Viendo a George W. Bush saliendo de su helicóptero presidencial con su perro bajo un brazo tras el período vacacional puede hacerte llegar a pensar que ese hombre tiene un gran aprecio por los animales. ¡Qué gran Presidente debe ser éste! Los americanos seguramente se lo merecen, una persona con gran sensibilidad y afecto hacia los grandes amigos de los seres humanos, no puede escatimar cariño hacia las personas que gobierna en particular y la Humanidad en general, ¿no?

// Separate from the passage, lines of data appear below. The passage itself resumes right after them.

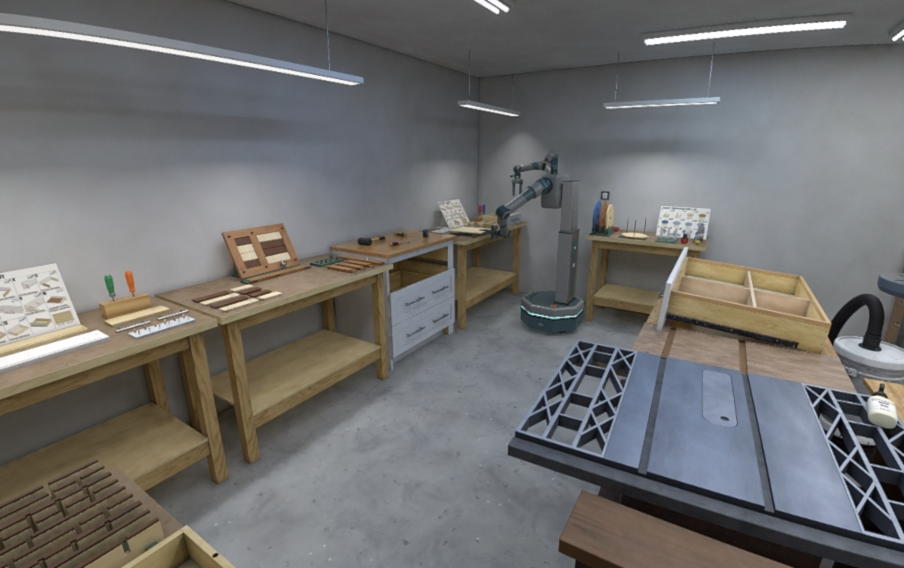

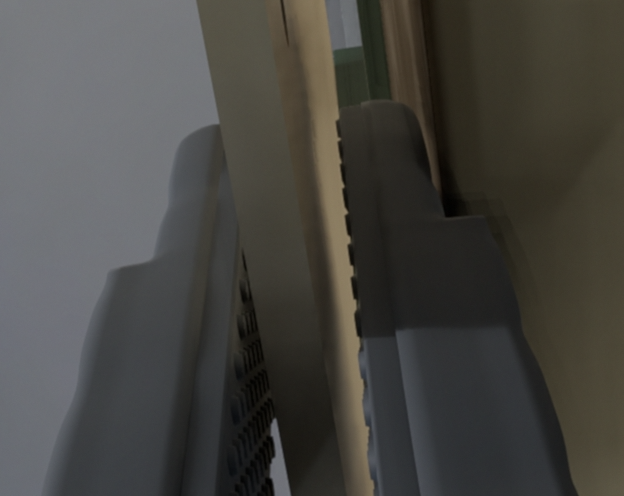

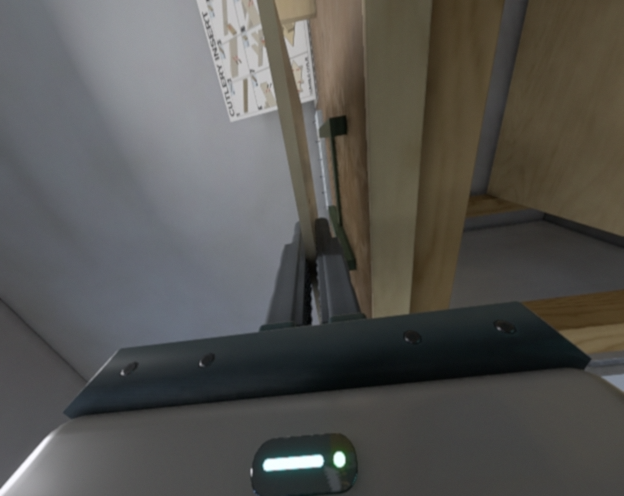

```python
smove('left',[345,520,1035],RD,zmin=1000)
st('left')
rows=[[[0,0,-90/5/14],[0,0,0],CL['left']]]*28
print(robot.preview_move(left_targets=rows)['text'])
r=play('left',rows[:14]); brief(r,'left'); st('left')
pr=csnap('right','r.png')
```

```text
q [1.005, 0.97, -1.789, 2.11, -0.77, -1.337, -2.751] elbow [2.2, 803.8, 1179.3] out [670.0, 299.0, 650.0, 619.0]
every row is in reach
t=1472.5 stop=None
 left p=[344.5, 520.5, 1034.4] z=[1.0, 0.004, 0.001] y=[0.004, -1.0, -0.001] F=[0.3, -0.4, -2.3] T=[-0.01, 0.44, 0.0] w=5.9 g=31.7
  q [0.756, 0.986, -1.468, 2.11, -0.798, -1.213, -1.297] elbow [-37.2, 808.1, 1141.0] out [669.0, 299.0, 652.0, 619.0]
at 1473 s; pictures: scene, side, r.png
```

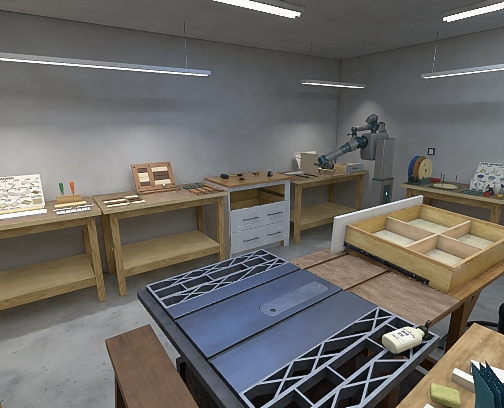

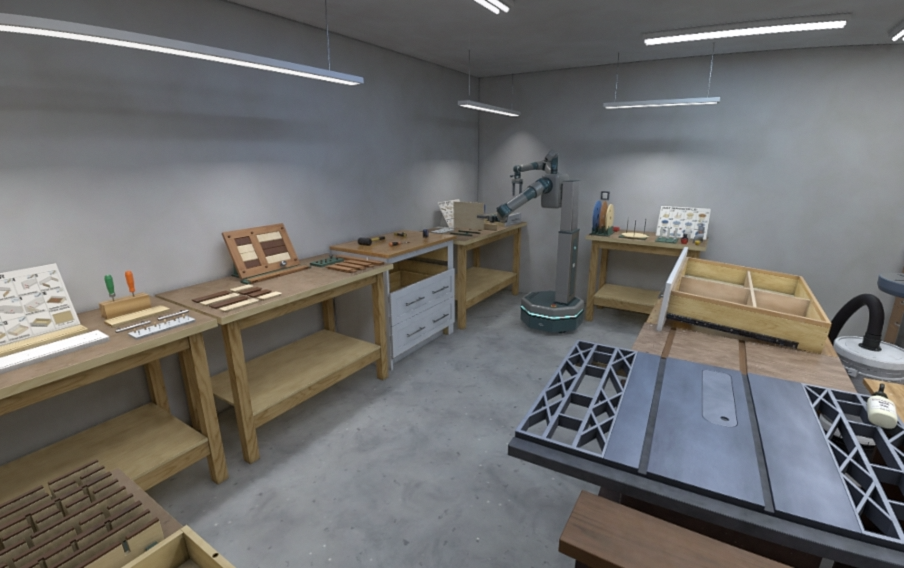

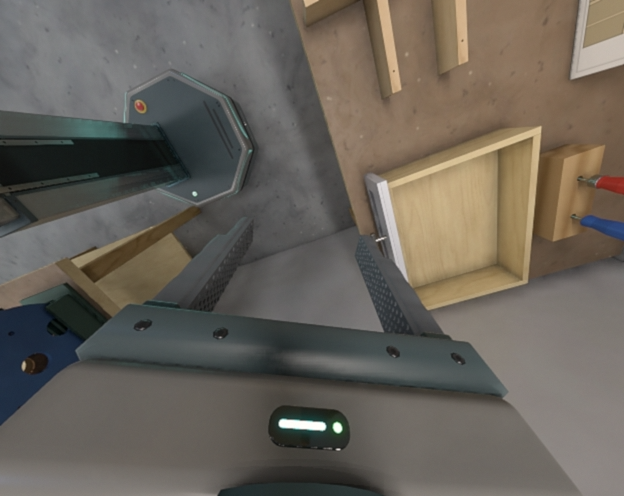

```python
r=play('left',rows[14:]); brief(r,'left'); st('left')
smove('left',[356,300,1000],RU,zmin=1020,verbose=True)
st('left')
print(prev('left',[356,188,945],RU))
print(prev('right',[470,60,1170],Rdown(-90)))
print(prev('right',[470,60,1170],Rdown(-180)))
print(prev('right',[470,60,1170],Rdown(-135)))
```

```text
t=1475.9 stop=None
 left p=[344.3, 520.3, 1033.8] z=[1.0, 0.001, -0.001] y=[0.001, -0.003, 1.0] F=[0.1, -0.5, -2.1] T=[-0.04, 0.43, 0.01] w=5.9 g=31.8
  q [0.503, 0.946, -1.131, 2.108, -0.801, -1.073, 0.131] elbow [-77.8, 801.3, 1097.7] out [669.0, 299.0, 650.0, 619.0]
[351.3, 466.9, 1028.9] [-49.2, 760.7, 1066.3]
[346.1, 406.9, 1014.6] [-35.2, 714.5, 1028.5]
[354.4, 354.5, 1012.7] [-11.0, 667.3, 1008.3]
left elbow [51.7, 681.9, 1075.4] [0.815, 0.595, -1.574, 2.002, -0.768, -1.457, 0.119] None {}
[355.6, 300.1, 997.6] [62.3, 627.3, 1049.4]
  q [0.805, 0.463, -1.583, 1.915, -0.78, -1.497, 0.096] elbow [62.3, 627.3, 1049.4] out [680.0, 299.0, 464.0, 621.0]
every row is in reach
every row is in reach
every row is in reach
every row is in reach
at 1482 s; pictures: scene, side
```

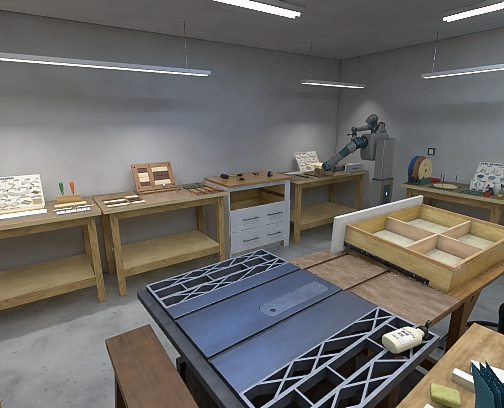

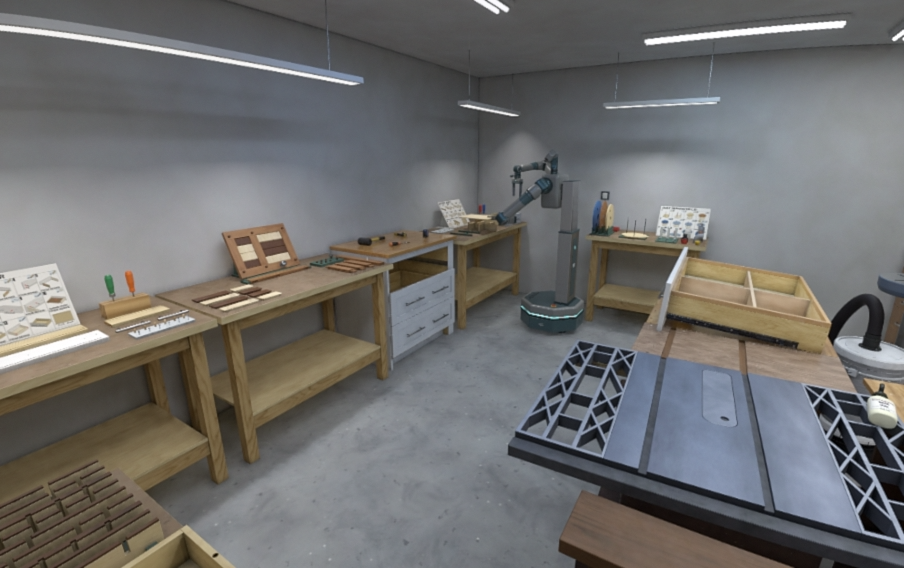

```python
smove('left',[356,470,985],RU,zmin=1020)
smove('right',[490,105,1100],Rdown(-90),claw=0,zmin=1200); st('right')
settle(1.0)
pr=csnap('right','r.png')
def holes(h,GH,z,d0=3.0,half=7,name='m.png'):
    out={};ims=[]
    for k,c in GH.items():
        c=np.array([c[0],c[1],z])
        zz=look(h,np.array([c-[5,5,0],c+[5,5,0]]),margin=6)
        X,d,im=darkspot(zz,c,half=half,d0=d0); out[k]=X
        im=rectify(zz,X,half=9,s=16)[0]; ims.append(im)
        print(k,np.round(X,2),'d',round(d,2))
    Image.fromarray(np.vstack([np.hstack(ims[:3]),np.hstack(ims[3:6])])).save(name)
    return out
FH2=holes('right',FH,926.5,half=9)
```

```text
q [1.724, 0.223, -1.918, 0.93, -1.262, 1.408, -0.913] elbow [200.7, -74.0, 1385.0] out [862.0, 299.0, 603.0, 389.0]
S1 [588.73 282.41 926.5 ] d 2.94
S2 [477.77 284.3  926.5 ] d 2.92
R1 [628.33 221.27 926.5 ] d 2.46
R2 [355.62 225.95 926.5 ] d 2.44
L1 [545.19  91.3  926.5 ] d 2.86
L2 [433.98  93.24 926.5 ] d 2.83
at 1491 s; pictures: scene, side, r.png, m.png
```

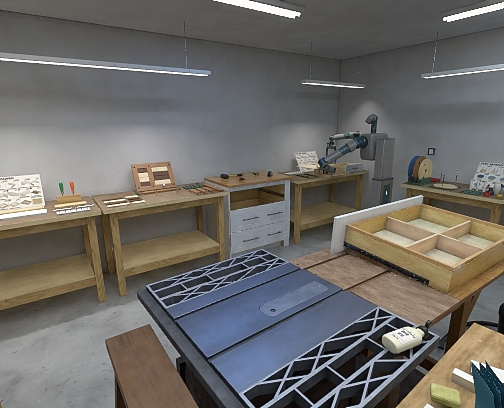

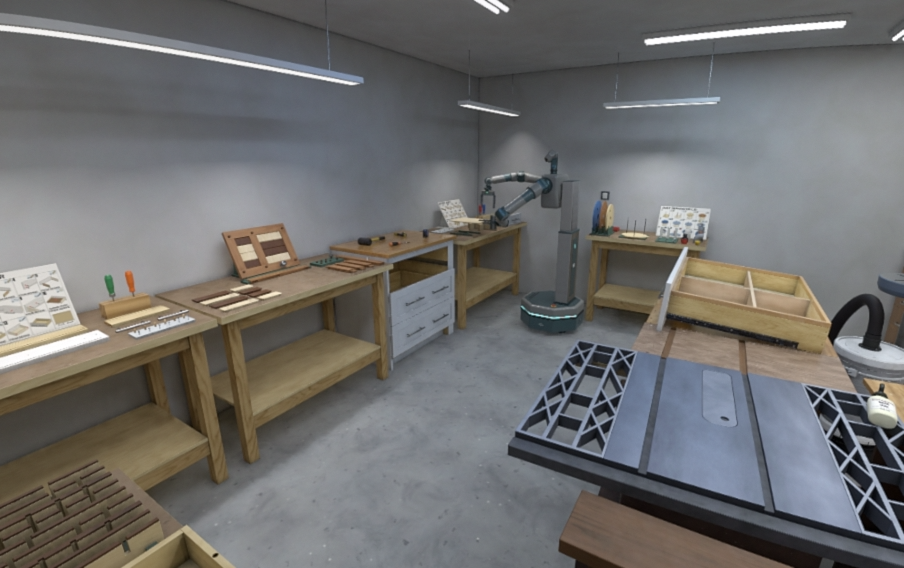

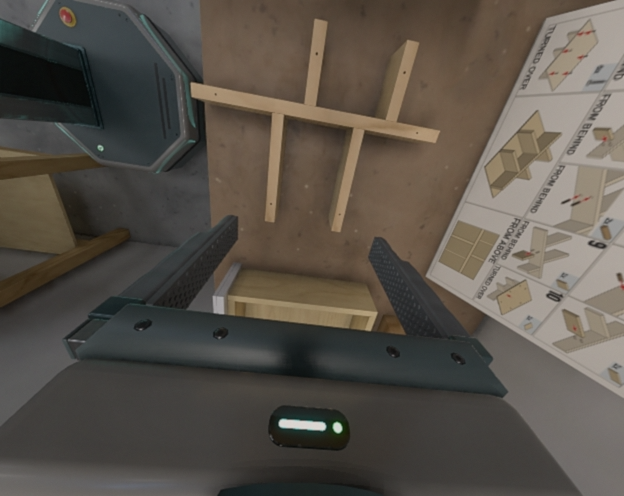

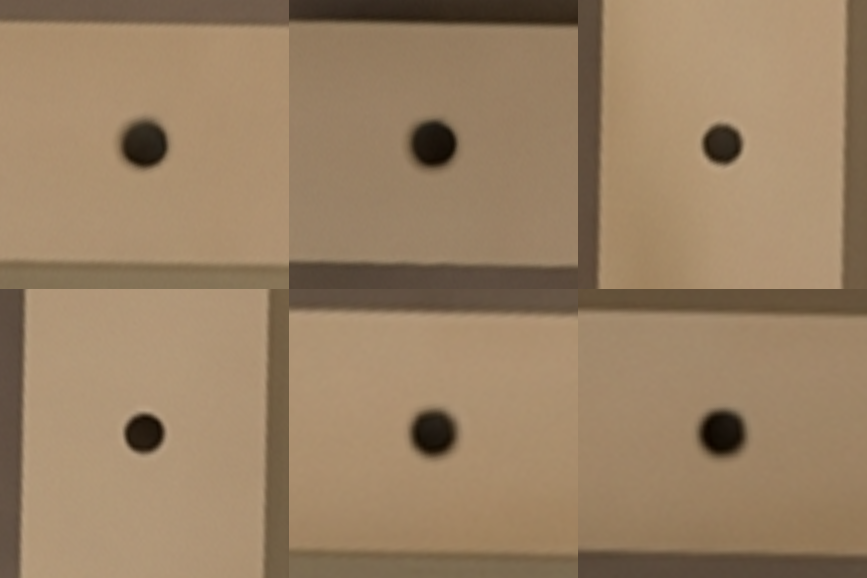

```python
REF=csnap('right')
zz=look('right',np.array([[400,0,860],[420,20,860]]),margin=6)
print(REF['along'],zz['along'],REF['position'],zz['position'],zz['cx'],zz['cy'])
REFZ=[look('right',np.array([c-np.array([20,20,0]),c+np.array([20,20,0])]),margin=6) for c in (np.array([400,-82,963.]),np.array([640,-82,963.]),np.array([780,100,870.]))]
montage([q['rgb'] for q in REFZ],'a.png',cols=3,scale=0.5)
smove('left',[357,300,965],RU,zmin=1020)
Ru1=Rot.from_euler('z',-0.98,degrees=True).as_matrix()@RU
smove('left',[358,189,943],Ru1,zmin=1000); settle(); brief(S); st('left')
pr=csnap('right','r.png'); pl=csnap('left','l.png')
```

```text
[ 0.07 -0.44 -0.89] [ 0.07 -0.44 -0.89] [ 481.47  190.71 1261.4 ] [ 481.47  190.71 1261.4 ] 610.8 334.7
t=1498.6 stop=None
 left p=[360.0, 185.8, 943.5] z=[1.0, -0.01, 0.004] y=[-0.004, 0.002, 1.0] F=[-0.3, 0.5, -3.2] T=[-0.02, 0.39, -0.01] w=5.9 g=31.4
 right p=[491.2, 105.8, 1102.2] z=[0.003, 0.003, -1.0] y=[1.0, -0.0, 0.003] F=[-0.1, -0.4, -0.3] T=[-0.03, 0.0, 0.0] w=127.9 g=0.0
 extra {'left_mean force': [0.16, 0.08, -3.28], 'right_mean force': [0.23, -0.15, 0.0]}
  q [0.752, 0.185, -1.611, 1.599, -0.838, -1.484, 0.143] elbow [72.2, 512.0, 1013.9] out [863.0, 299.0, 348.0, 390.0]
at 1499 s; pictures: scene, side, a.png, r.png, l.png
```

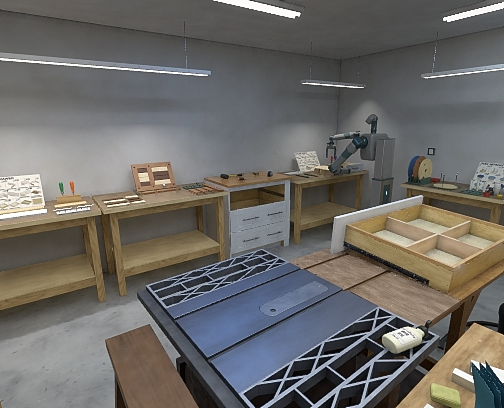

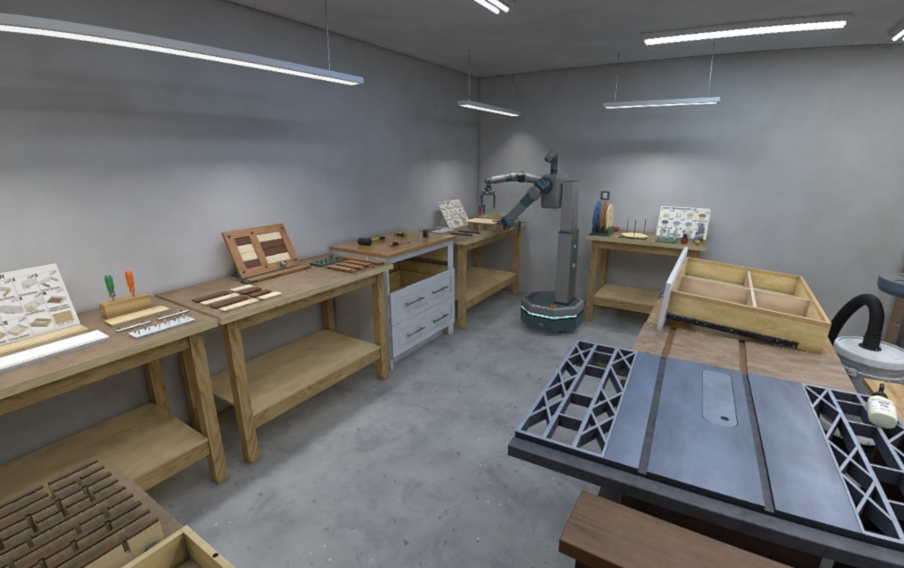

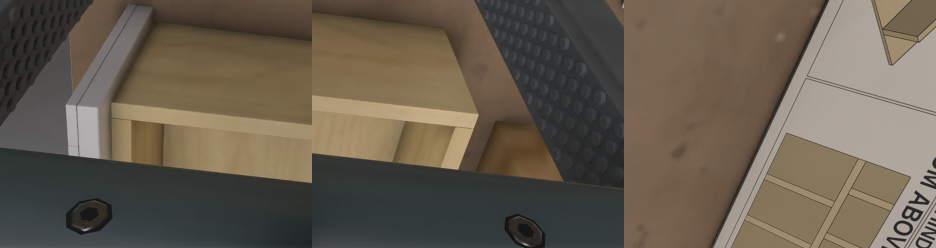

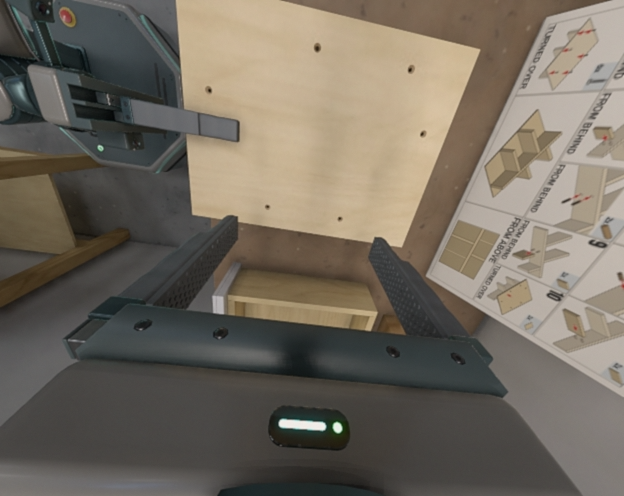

Pero, no debemos engañarnos, éste es un presidente que declaró dos guerras, una en Afganistán y otra en Iraq. En la primera, los talibanes aún campan a sus anchas, las mujeres todavía visten los burkas y aquello parece enterrado por la urgencia de este mundo; mientras que la segunda es una ratonera en la que los distintos grupos étnicos no son capaces de ponerse de acuerdo sobre cómo deberán construir su país para vivir en paz. En Iraq, cada día mueren civiles y soldados norteamericanos, pero este hombre sin ningún género de dudas, una persona preocupada y atenta con los animales.

Su reacción ante la tragedia del Huracán Katrina le sobrevino de la misma forma que el ataque a las dos Torres Gemelas de Nueva York y el Pentágono de Washington, completamente fuera de juego. Entonces, el 11 de septiembre de 2001, se encontraba en un colegio, celebrando la apertura del curso escolar, un asistente se le acercó y le notificó que al menos un avión se había estrellado contra una de las torres, mientras que la segunda estaba en llamas. Media hora permaneció con los niños hasta que finalmente corrió a esconderse en algún búnker estatal para que ningún avión comercial de pasajeros lo encontrase y se estrellase contra su posición.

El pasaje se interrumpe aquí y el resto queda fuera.